More importantly, they turned on a business model and started collecting revenue. It wasn’t straightforward, and it wasn’t easy, but it happened through a very deliberate process of ICIC – Implement Correct, Implement Correct… They launched a product with advertising that they A-B tested across markets. However, they decided that usability, convenience, and rapidly showing information was much more important than weird, confusing pop-up banners inside your app. So, they abandoned this idea. They designed a referral scheme for ride-hailing services, rolled it out in a number of markets, then decided that the monetisation was not sufficiently scalable because the market was capped at $10s of millions globally. Remember, this is an ambitious team!
They spent six months looking at the Chinese market, even building and launching a small-scale service to educate themselves. After much work and numerous trips to China, they decided to postpone any large-scale launch, as no appropriate Chinese partner could be found. Evidently, IF you know AT SCALE what is going on across public transit systems in China, this is considered sensitive information and would require a local partnership.
Recounting these considerations after the fact sounds simple enough. However, many companies would have made the wrong choices along the way, sacrificing user experience, growth, or exit possibilities in the hunt for a business model.
Today, Moovit adds 1.3 million new users every day with zero marketing budget. They generate income from two major businesses: 1) a data model that sells access, through an API, to anonymised Moovit data (as an example, Microsoft is a large customer with Azure Maps) and 2) a software platform, MaaS, sold in a SaaS model to transport operators, planners, and transit authorities around the world. However, the company has not stopped with these models.
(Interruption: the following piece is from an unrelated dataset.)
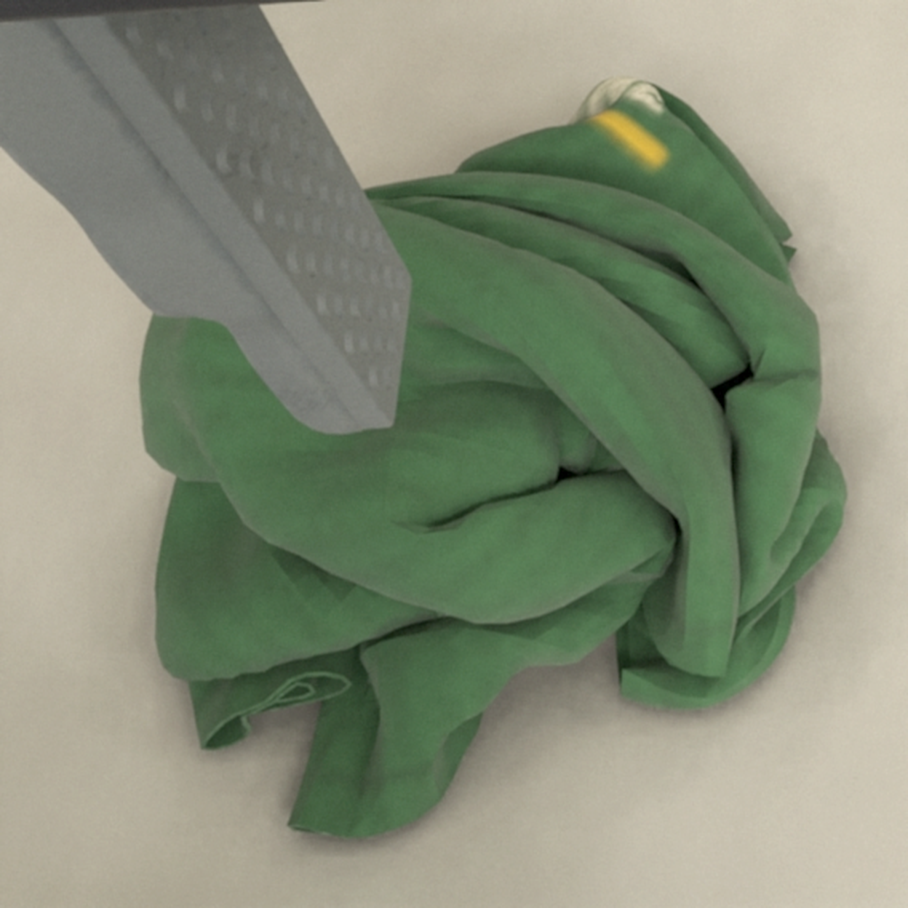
They recently announced a deal with Cubic in the US to become their preferred partner, helping to enable transit planning, real-time information, and mobile ticketing and ticket pricing through the Moovit service across the metros where Cubic is active.
Today
Today, the one-billion-dollar acquisition of Moovit by Intel was announced. With “only” 800 million users in 3200 cities worldwide, I hope that you start to see that there is a much larger opportunity available if Intel lets Nir, Roy, and the team continue to execute.
So, with Greg Lemond's quote, from the bottom of my heart, I want to salute Nir, Roy, and all the Moovit-ers out there, and wish you the best of luck. Your journey has just begun in your new home. It will not be easier; you will just go faster!
I wish you all a great week, good health, and happy continued journey as you learn, grow, and lead.